Así que había reorganizado su agenda y volado a Pine Gulch. Incluyendo los retrasos provocados por una borrasca sobre el Pacífico, llevaba dieciocho horas viajando, treinta y seis sin dormir.

—Tomé algo en el avión, pero ya han pasado unas cuantas horas.

—Te haré un bocadillo, luego puedes dormir un rato.

—No hace falta que te ocupes de mí —la siguió por el pasillo hasta la alegre cocina blanca y roja—. Ya tienes bastante quehacer, dirigiendo el rancho y cuidando de Jo. Sé preparar bocadillos.

—¿No tienes a gente que hace eso por ti?

—A veces —admitió él—. Eso no significa que haya olvidado cómo se hacen.

—Siéntate —ordenó ella—. Sé dónde está todo.

Quinn se planteó insistir pero, a pesar de sus rasgos delicados y su melena rubia, Easton podía ganar a Jo en cabezonería y malas pulgas; estaba demasiado cansado para batallar. Se sentó en una de las sillas de pino que había junto a la vieja mesa y decidió dejarse mimar.
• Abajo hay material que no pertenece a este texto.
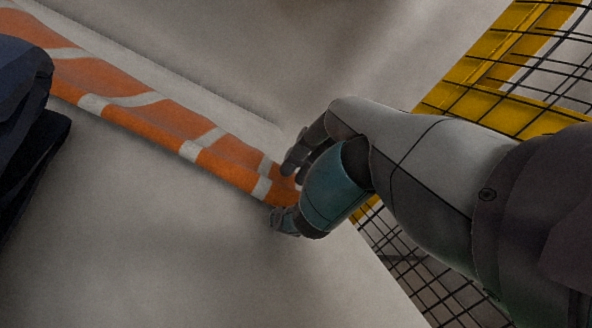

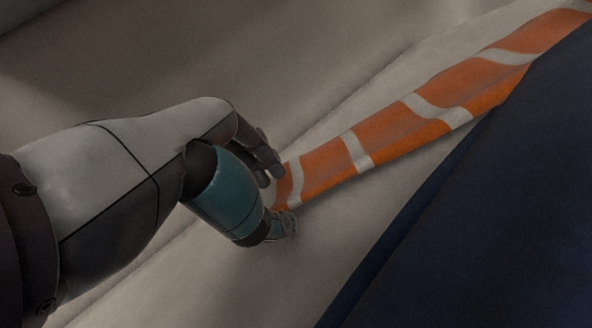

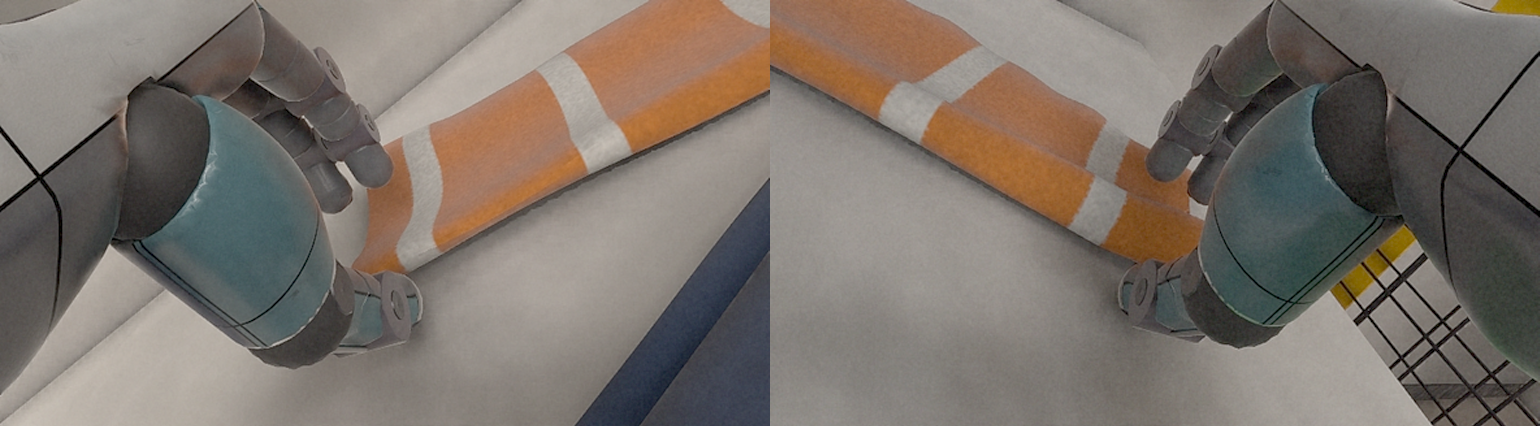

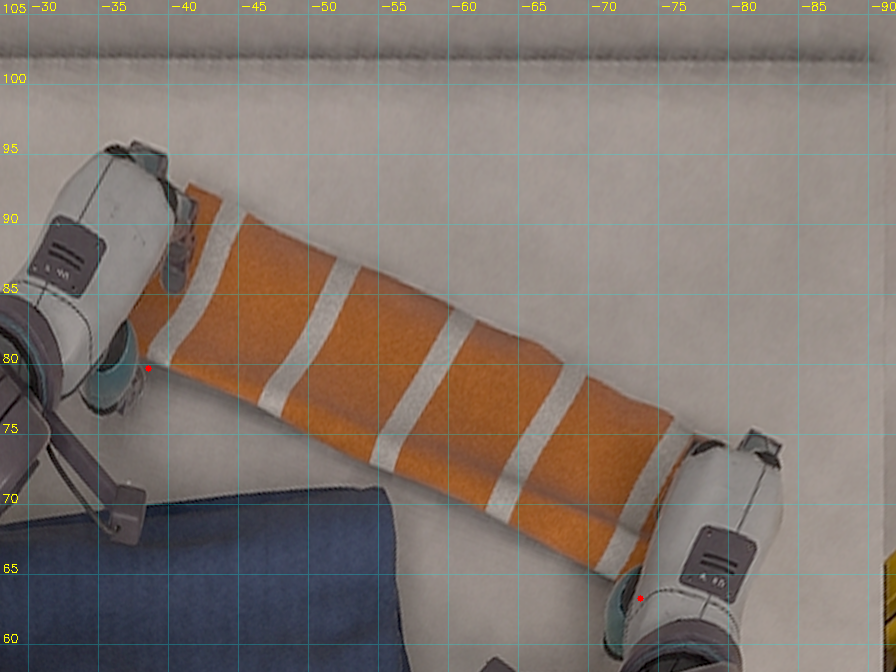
—¿Por qué no me dijiste cómo estaban las cosas, East? Se ha marchitado en estos últimos tres meses. No me extrañaría que Chester pesara más que ella.

Al oír su nombre, el viejo perro pastor de Easton alzó el morro grisáceo y golpeó el suelo con el rabo blanco y negro.

—Quería hacerlo. Lo juro —Easton dejó escapar un suspiro, mezcla de agotamiento, desánimo y culpabilidad—. Quise llamarte hace semanas, pero ella me suplicó que no lo hiciera. Dijo que no quería que supieras cómo estaba hasta… —se le quebró la voz y le temblaron los labios.

Él no necesitó que acabara. Jo no había querido que lo supiera hasta que llegase el final. Y había llegado. Jo llevaba tres años luchando contra el cáncer de mama y parecía que la batalla estaba a punto de concluir.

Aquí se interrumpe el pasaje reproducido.